A propósito da notícia que andou circulando sobre o Papa Francisco — de que certo sujeito, cuja existência eu desconhecia, disse que o papa teria dito que o inferno não existe — obviamente uma notícia falsa - que muitos estão aceitando mesmo sem embasamento, porque lisonjeia suas próprias ideias — lembrei-me de um fato ocorrido comigo. Aliás, na minha vida em diversas ocasiões aconteceu coisa semelhante.

Eu tinha, muito tempo faz, um colega de trabalho chamado Luís. Ele era politizado, partidário do PT e do Lula. Naquele tempo o Lula ainda não chegara à presidência e nós amargávamos o Fernando Henrique Cardoso. Eu era, sempre fui, contra o Lula e contra a esquerda (inclusive contra a esquerda liberal representada pelo FHC). Sempre fui conservador. E, claro, disse ao Luís o que pensava do Lula e suas posições.

Passou-se o tempo. Luís se aposentou bem na minha frente, por ser mais velho. Um belo dia eu o reencontrei. Estava bastante desiludido com o Lula, cujo desgoverno tanto prejudicou o povo brasileiro, inclusive com a monstruosa corrupção. E aí o Luís saiu-se com essa:

“Miguel, você tinha razão quando dizia que o Lula é da direita.”
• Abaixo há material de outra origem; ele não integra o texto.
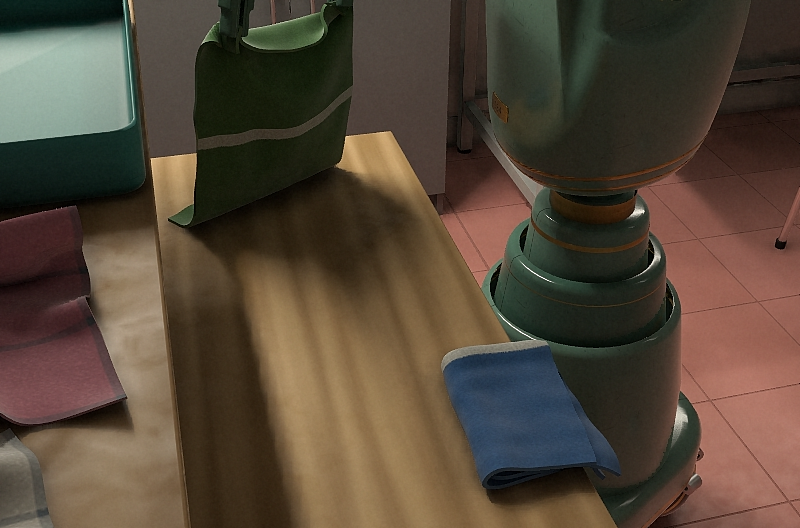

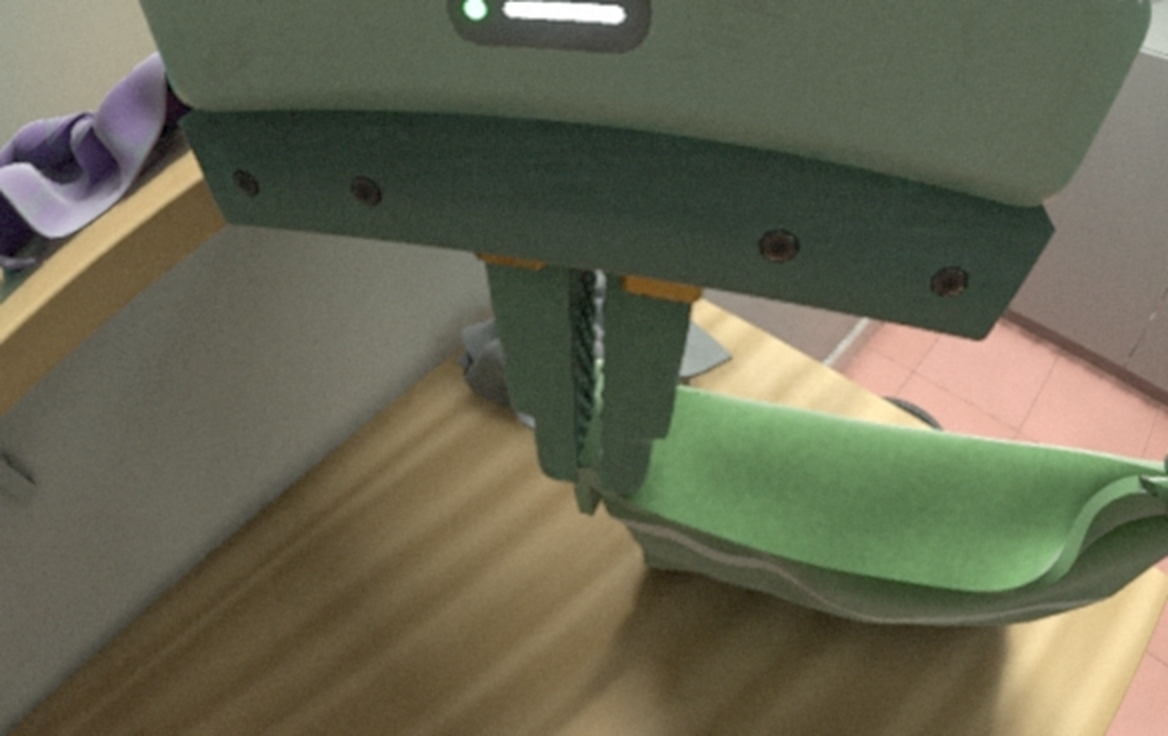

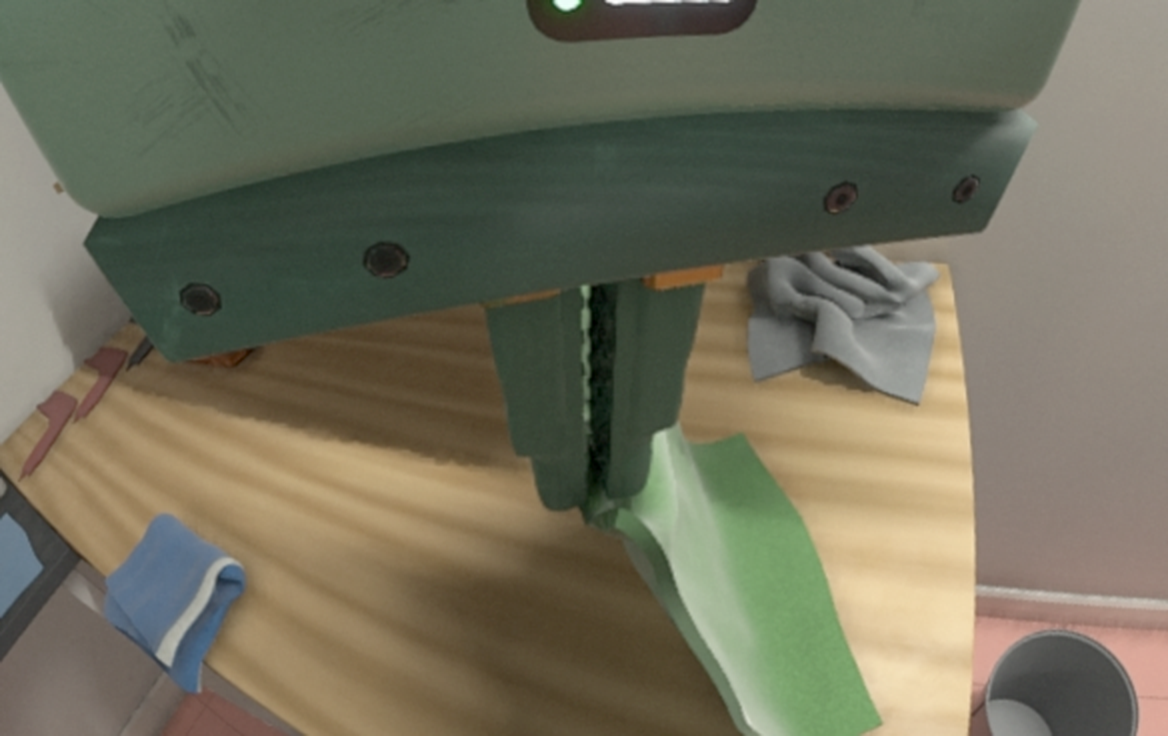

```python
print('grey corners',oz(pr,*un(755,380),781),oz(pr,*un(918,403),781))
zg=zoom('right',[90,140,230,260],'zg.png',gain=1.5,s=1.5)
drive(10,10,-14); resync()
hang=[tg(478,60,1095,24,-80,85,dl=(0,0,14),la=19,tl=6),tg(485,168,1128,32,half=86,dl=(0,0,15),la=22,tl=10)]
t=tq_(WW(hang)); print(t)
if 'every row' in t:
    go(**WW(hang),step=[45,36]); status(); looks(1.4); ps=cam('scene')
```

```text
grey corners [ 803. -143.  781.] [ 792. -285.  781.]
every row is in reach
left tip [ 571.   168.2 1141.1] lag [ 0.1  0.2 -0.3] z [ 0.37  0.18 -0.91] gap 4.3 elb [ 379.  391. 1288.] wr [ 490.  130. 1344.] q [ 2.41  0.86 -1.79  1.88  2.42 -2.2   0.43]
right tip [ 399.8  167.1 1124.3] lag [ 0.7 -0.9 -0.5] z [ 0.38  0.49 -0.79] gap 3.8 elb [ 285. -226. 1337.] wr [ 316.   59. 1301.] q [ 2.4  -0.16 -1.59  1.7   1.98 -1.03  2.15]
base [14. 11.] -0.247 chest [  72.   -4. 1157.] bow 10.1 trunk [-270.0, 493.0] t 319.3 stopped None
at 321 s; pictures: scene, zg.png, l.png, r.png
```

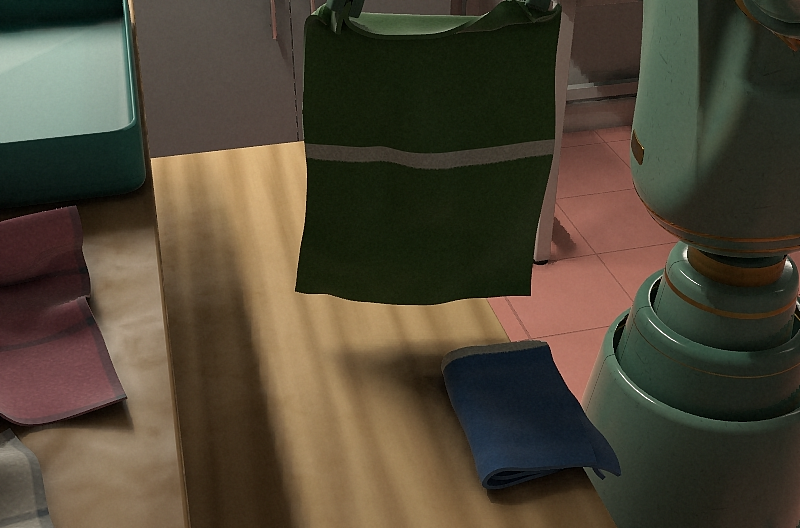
Caí das nuvens! É claro que eu jamais falei uma asneira dessas. Fiquei meio indignado com o meu amigo. Não sou um desses protagonistas-narradores de contos e romances policiais e, portanto, não posso me lembrar palavra por palavra o que falei, mas a substância foi essa:

“Não, Luís, você está enganado! Eu nunca disse que o Lula é da direita! Ele é da esquerda mesmo, é claro que ele é esquerdista! O que eu disse foi outra coisa: eu disse que o Fernando Henrique é da esquerda! Aliás os dois são amigos! Para mim a esquerda não é coisa boa. Entenda bem: quando eu chamo alguém de esquerdista, não estou elogiando. Estou xingando!”
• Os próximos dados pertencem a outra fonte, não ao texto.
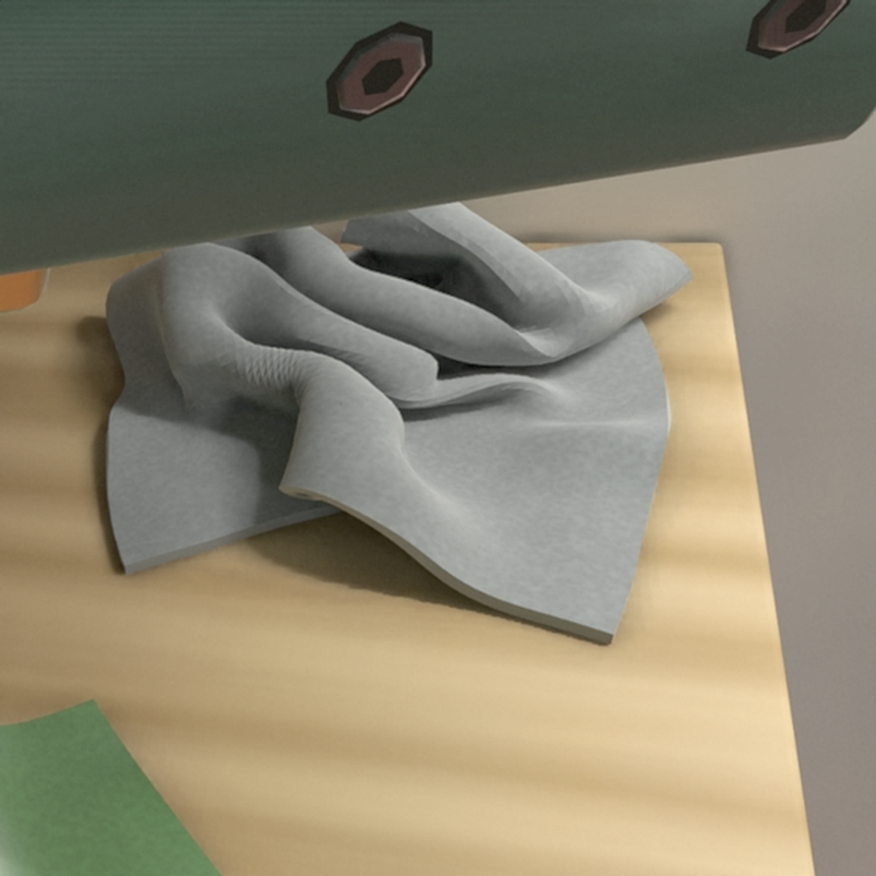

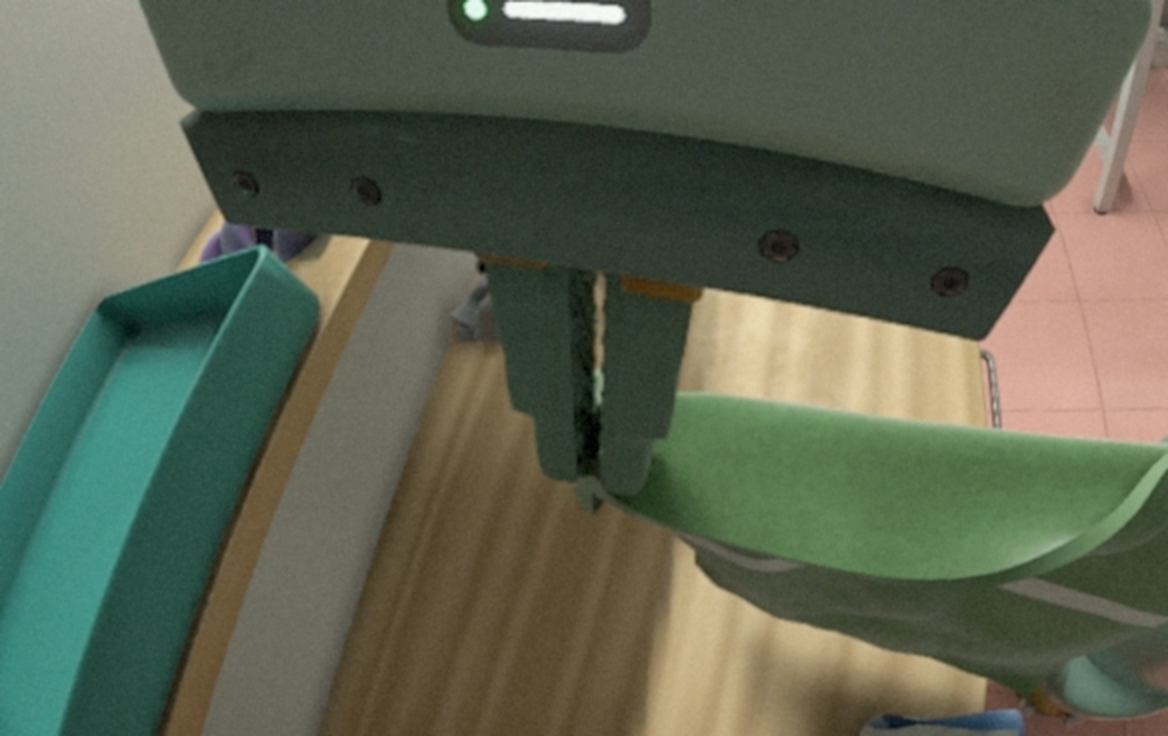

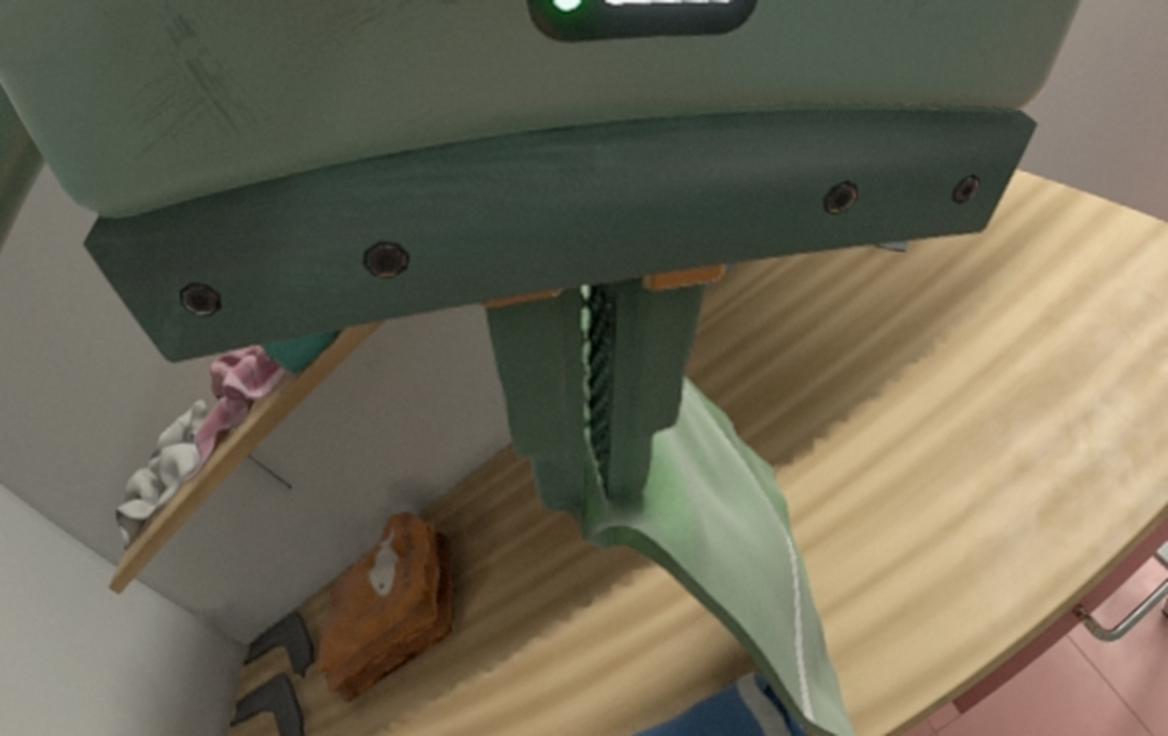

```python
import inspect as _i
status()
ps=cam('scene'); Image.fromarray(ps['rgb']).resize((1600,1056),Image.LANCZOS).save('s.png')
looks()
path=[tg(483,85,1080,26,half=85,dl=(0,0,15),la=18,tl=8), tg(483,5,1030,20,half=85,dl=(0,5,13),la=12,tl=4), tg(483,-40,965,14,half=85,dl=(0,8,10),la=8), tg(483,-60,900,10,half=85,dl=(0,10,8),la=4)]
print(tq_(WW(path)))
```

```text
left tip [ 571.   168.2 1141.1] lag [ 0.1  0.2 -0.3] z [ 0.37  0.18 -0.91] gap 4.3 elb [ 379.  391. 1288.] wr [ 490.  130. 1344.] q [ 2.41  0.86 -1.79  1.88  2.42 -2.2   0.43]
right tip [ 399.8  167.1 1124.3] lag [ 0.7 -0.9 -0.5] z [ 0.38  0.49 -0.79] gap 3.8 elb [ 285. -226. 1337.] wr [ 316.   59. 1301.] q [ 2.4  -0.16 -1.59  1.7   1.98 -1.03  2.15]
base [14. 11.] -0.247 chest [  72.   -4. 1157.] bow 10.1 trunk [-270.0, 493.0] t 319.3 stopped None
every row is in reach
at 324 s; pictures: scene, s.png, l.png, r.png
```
Acho que dessa vez ele entendeu.

Mas por que será que ele entendeu ao contrário o que eu disse? Imagino que a explicação seja essa: na hora ele entendeu é claro, porque eu não falo grego, mas com o tempo a sua cabeça trocou as bolas. E isso porque o Luís, como tantos brasileiros, atingido pela lavagem cerebral desenvolvida pelos petistas, ficou relacionando em sua mente a esquerda com a defesa dos direitos humanos e a direita com o seu espezinhamento. Assim, se eu falava contra o Lula, só podia significar que eu acusava o Lula de ser da direita. E por ter se decepcionado com o Lula, diante das safadezas do governo petista, só podia concluir que o Lula era da direita. Como se a esquerda não pudesse ter a sua corrupção e mesmo em altíssimo grau. Ou como se a esquerda fosse santa.

Ora vejam até que ponto chega o maniqueísmo da política, prejudicando até o raciocínio de pessoas inteligentes!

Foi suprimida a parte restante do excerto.